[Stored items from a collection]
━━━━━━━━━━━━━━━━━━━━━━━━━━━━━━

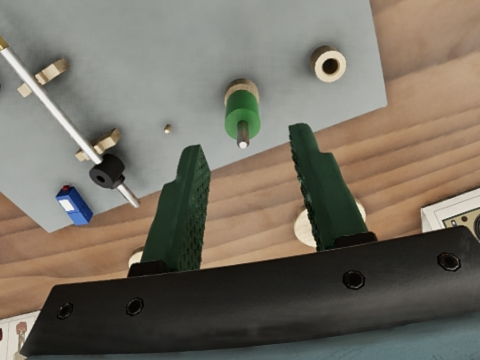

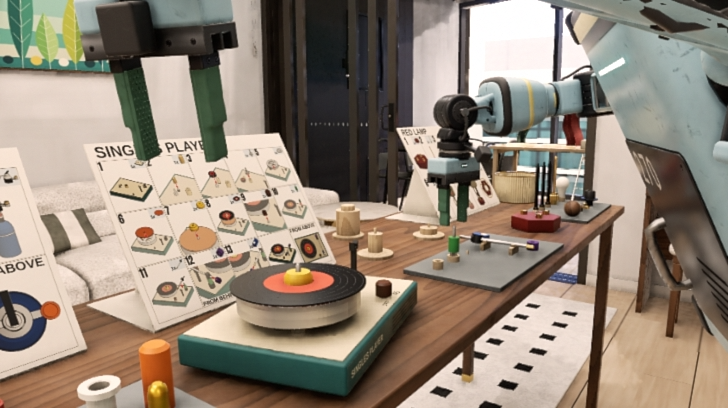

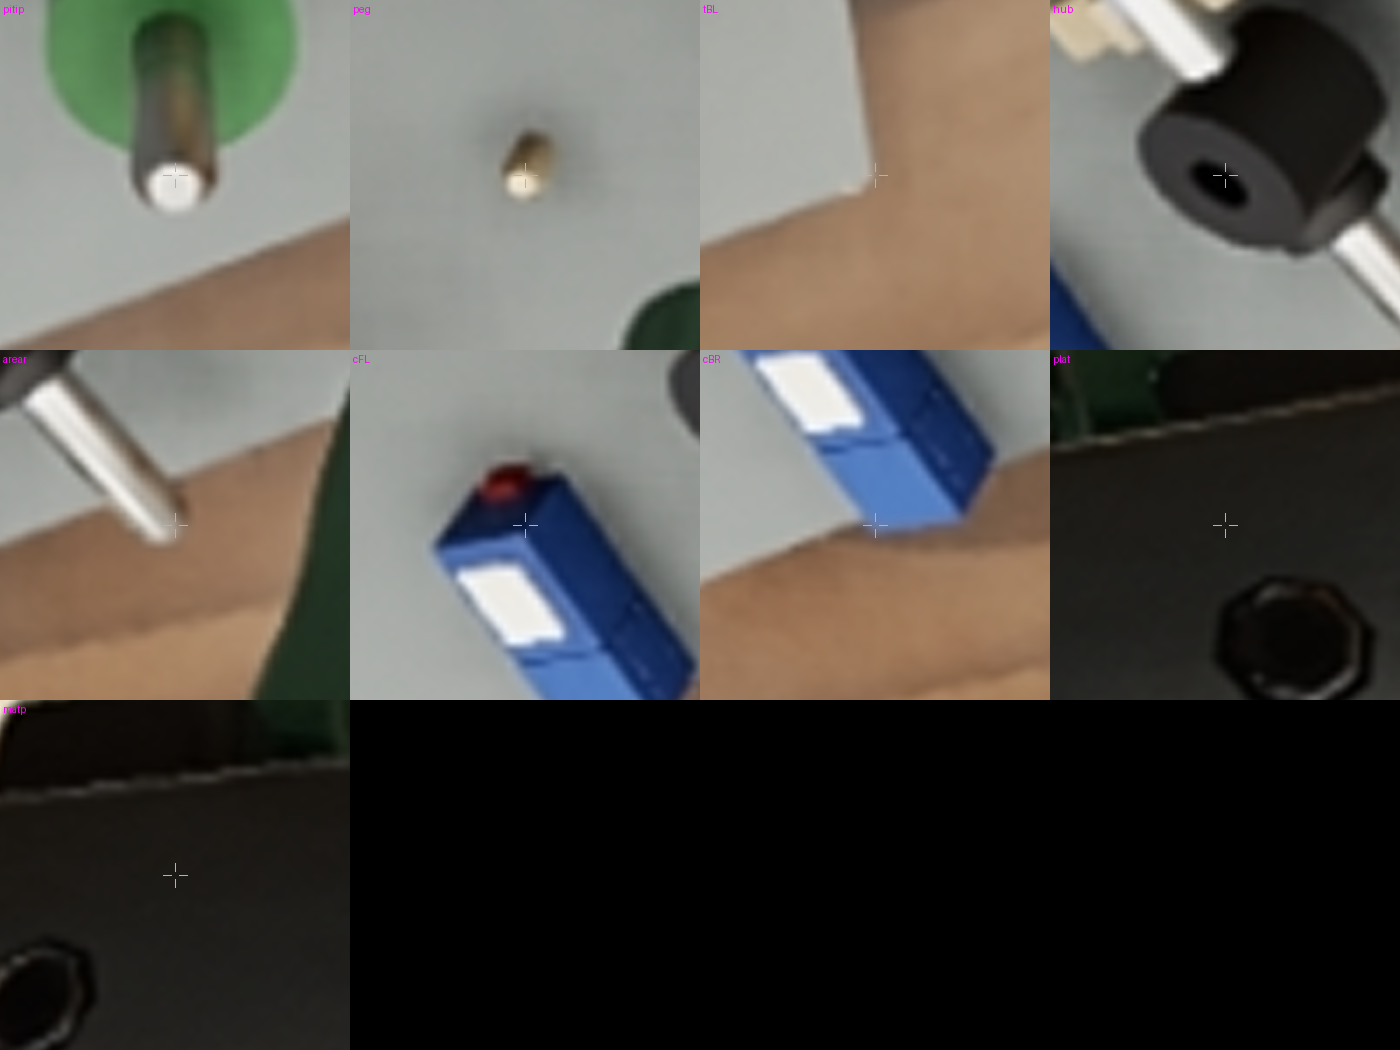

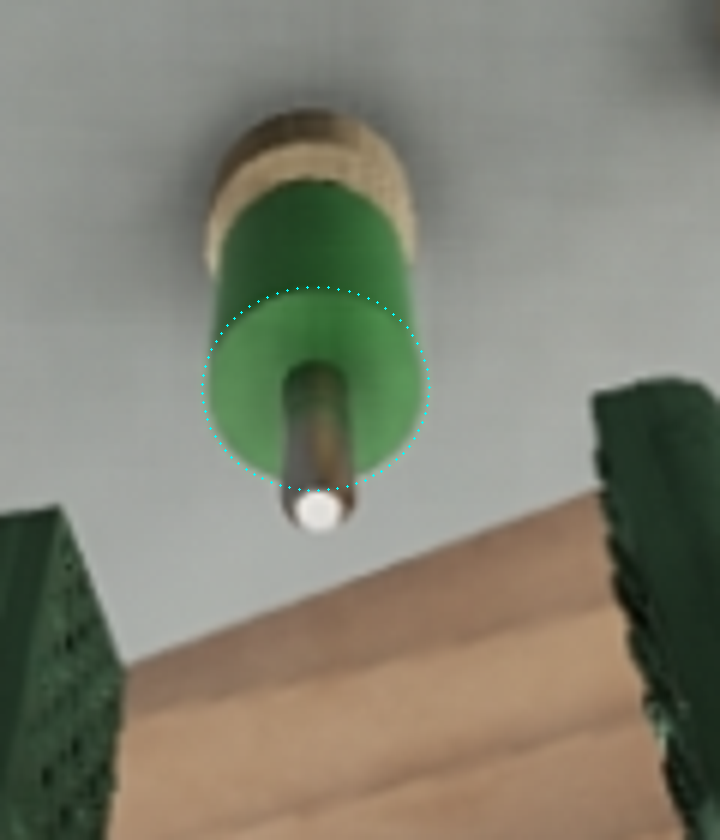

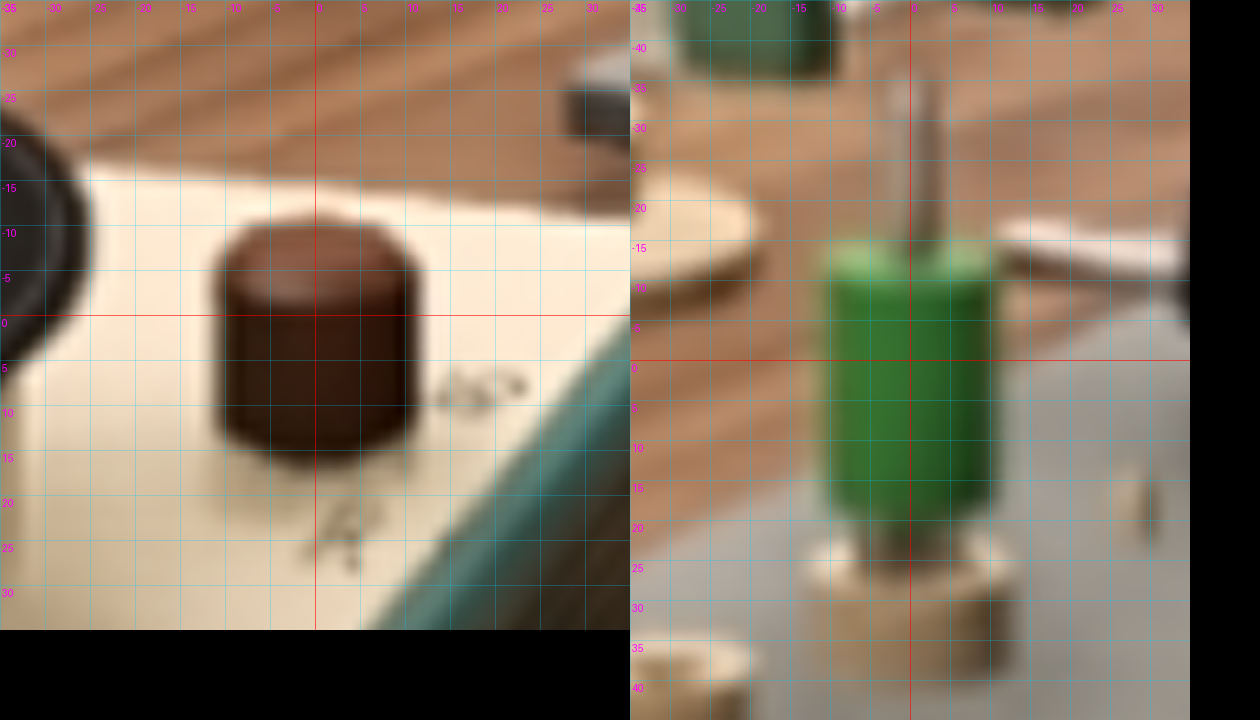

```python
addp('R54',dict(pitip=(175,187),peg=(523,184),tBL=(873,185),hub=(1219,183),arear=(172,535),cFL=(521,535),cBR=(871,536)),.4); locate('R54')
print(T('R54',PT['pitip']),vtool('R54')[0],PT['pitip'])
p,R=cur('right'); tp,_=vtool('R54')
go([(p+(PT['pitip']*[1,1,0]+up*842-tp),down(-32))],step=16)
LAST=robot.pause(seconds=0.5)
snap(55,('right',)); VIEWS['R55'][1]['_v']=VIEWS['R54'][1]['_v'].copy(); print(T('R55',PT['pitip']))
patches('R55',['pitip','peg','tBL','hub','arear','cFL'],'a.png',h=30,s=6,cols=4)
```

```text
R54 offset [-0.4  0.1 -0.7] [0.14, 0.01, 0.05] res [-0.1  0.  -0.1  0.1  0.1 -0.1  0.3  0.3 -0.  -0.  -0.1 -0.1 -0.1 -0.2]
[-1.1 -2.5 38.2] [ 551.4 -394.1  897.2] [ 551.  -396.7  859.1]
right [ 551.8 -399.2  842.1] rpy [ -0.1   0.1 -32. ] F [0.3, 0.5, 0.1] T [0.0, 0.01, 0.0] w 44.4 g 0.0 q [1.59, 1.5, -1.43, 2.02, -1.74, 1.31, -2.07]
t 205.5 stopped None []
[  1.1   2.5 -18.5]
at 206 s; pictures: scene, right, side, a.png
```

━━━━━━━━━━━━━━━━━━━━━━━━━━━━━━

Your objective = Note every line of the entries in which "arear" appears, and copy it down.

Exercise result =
addp('R54',dict(pitip=(175,187),peg=(523,184),tBL=(873,185),hub=(1219,183),arear=(172,535),cFL=(521,535),cBR=(871,536)),.4); locate('R54')
patches('R55',['pitip','peg','tBL','hub','arear','cFL'],'a.png',h=30,s=6,cols=4)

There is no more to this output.